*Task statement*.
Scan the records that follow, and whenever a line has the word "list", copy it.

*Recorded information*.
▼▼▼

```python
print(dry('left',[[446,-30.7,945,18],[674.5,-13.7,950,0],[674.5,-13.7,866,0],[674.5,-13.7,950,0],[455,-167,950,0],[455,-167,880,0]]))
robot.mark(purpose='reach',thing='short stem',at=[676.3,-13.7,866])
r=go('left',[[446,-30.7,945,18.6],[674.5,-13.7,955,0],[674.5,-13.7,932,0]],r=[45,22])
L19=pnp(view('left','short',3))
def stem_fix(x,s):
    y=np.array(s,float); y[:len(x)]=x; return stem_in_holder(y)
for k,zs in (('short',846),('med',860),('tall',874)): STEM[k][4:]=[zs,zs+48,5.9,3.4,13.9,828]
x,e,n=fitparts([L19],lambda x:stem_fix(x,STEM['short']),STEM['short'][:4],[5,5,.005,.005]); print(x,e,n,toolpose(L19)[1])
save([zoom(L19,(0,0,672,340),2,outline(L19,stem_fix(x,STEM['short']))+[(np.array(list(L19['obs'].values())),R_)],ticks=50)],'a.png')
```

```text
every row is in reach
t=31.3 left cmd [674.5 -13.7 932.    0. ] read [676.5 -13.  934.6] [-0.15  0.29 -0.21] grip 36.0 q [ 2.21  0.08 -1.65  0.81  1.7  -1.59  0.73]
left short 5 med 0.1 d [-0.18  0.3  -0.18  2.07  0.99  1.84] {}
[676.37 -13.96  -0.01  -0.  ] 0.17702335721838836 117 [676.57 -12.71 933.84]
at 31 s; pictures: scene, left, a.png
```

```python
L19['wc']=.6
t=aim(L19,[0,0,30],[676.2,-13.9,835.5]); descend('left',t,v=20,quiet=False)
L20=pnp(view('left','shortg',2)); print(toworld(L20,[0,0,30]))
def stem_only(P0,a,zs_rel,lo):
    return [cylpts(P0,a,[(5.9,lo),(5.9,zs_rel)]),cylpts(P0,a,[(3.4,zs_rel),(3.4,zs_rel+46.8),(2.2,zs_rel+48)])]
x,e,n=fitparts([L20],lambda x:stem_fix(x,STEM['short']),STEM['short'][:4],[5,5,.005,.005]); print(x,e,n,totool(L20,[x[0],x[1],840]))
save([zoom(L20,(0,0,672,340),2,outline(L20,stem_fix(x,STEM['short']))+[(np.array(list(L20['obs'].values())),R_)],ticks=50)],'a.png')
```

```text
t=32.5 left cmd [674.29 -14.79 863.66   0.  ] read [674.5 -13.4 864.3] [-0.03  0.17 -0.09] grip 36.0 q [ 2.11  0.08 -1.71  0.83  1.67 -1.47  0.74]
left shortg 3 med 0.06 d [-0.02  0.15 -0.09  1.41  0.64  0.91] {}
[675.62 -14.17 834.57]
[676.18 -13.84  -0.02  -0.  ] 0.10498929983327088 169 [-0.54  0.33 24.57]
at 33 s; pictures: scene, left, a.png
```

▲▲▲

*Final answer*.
save([zoom(L19,(0,0,672,340),2,outline(L19,stem_fix(x,STEM['short']))+[(np.array(list(L19['obs'].values())),R_)],ticks=50)],'a.png')
save([zoom(L20,(0,0,672,340),2,outline(L20,stem_fix(x,STEM['short']))+[(np.array(list(L20['obs'].values())),R_)],ticks=50)],'a.png')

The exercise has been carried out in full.